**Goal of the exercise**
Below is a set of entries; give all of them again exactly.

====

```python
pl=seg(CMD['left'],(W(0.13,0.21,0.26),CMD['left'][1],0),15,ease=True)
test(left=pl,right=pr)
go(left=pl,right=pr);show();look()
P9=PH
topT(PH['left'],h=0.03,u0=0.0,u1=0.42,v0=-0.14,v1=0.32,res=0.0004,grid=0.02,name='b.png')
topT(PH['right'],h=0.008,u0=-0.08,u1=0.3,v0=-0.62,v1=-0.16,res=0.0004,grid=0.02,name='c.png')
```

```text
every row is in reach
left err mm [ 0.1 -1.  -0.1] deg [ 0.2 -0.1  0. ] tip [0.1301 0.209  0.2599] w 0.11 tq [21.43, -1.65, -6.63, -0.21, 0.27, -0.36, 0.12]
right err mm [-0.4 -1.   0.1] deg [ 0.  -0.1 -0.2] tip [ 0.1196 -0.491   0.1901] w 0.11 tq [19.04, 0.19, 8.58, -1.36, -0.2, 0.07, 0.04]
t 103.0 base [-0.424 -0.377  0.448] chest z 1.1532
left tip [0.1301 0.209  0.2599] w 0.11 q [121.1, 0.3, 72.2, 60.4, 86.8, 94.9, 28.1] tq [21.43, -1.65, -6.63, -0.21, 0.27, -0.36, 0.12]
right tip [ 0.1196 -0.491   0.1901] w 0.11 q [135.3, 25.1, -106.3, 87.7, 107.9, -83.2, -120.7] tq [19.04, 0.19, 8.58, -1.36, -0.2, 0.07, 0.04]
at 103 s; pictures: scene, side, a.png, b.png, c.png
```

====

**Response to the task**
```python
pl=seg(CMD['left'],(W(0.13,0.21,0.26),CMD['left'][1],0),15,ease=True)
test(left=pl,right=pr)
go(left=pl,right=pr);show();look()
P9=PH
topT(PH['left'],h=0.03,u0=0.0,u1=0.42,v0=-0.14,v1=0.32,res=0.0004,grid=0.02,name='b.png')
topT(PH['right'],h=0.008,u0=-0.08,u1=0.3,v0=-0.62,v1=-0.16,res=0.0004,grid=0.02,name='c.png')
```

```text
every row is in reach
left err mm [ 0.1 -1.  -0.1] deg [ 0.2 -0.1  0. ] tip [0.1301 0.209  0.2599] w 0.11 tq [21.43, -1.65, -6.63, -0.21, 0.27, -0.36, 0.12]
right err mm [-0.4 -1.   0.1] deg [ 0.  -0.1 -0.2] tip [ 0.1196 -0.491   0.1901] w 0.11 tq [19.04, 0.19, 8.58, -1.36, -0.2, 0.07, 0.04]
t 103.0 base [-0.424 -0.377  0.448] chest z 1.1532
left tip [0.1301 0.209  0.2599] w 0.11 q [121.1, 0.3, 72.2, 60.4, 86.8, 94.9, 28.1] tq [21.43, -1.65, -6.63, -0.21, 0.27, -0.36, 0.12]
right tip [ 0.1196 -0.491   0.1901] w 0.11 q [135.3, 25.1, -106.3, 87.7, 107.9, -83.2, -120.7] tq [19.04, 0.19, 8.58, -1.36, -0.2, 0.07, 0.04]
at 103 s; pictures: scene, side, a.png, b.png, c.png
```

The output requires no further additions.